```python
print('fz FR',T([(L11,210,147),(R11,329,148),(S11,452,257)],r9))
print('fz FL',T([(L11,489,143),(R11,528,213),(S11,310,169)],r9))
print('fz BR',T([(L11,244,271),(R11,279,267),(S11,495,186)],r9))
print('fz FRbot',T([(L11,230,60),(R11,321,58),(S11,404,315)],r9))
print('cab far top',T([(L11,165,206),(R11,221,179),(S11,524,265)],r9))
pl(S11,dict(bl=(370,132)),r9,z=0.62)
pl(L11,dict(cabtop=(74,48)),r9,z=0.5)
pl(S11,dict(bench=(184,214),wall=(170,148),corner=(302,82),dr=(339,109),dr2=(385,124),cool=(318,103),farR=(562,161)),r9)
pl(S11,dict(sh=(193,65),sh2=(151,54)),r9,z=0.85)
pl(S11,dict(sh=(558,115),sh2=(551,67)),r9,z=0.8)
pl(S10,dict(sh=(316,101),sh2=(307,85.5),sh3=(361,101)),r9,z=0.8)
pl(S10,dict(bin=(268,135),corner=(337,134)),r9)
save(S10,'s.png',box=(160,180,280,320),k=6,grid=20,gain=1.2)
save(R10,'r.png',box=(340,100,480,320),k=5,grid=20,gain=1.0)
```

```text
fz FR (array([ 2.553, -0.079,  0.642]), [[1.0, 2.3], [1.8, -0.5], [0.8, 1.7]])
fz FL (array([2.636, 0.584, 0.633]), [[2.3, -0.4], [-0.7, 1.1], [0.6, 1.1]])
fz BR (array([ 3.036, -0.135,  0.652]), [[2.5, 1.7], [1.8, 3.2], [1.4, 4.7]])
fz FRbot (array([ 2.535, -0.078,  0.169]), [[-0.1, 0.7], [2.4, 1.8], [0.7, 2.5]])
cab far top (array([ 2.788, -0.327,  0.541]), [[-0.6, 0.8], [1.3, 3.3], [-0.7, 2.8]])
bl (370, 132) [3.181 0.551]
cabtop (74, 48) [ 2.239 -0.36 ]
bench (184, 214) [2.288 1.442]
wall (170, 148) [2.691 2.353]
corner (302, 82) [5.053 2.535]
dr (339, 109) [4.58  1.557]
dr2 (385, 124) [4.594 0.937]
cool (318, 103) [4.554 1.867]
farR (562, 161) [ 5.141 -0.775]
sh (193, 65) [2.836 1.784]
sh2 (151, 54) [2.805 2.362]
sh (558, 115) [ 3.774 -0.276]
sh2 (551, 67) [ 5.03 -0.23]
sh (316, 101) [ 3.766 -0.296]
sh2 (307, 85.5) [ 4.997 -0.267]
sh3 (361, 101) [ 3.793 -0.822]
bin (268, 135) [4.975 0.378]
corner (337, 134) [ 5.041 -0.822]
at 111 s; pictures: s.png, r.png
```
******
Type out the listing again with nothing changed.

```python
print('fz FR',T([(L11,210,147),(R11,329,148),(S11,452,257)],r9))
print('fz FL',T([(L11,489,143),(R11,528,213),(S11,310,169)],r9))
print('fz BR',T([(L11,244,271),(R11,279,267),(S11,495,186)],r9))
print('fz FRbot',T([(L11,230,60),(R11,321,58),(S11,404,315)],r9))
print('cab far top',T([(L11,165,206),(R11,221,179),(S11,524,265)],r9))
pl(S11,dict(bl=(370,132)),r9,z=0.62)
pl(L11,dict(cabtop=(74,48)),r9,z=0.5)
pl(S11,dict(bench=(184,214),wall=(170,148),corner=(302,82),dr=(339,109),dr2=(385,124),cool=(318,103),farR=(562,161)),r9)
pl(S11,dict(sh=(193,65),sh2=(151,54)),r9,z=0.85)
pl(S11,dict(sh=(558,115),sh2=(551,67)),r9,z=0.8)
pl(S10,dict(sh=(316,101),sh2=(307,85.5),sh3=(361,101)),r9,z=0.8)
pl(S10,dict(bin=(268,135),corner=(337,134)),r9)
save(S10,'s.png',box=(160,180,280,320),k=6,grid=20,gain=1.2)
save(R10,'r.png',box=(340,100,480,320),k=5,grid=20,gain=1.0)
```

```text
fz FR (array([ 2.553, -0.079,  0.642]), [[1.0, 2.3], [1.8, -0.5], [0.8, 1.7]])
fz FL (array([2.636, 0.584, 0.633]), [[2.3, -0.4], [-0.7, 1.1], [0.6, 1.1]])
fz BR (array([ 3.036, -0.135,  0.652]), [[2.5, 1.7], [1.8, 3.2], [1.4, 4.7]])
fz FRbot (array([ 2.535, -0.078,  0.169]), [[-0.1, 0.7], [2.4, 1.8], [0.7, 2.5]])
cab far top (array([ 2.788, -0.327,  0.541]), [[-0.6, 0.8], [1.3, 3.3], [-0.7, 2.8]])
bl (370, 132) [3.181 0.551]
cabtop (74, 48) [ 2.239 -0.36 ]
bench (184, 214) [2.288 1.442]
wall (170, 148) [2.691 2.353]
corner (302, 82) [5.053 2.535]
dr (339, 109) [4.58  1.557]
dr2 (385, 124) [4.594 0.937]
cool (318, 103) [4.554 1.867]
farR (562, 161) [ 5.141 -0.775]
sh (193, 65) [2.836 1.784]
sh2 (151, 54) [2.805 2.362]
sh (558, 115) [ 3.774 -0.276]
sh2 (551, 67) [ 5.03 -0.23]
sh (316, 101) [ 3.766 -0.296]
sh2 (307, 85.5) [ 4.997 -0.267]
sh3 (361, 101) [ 3.793 -0.822]
bin (268, 135) [4.975 0.378]
corner (337, 134) [ 5.041 -0.822]
at 111 s; pictures: s.png, r.png
```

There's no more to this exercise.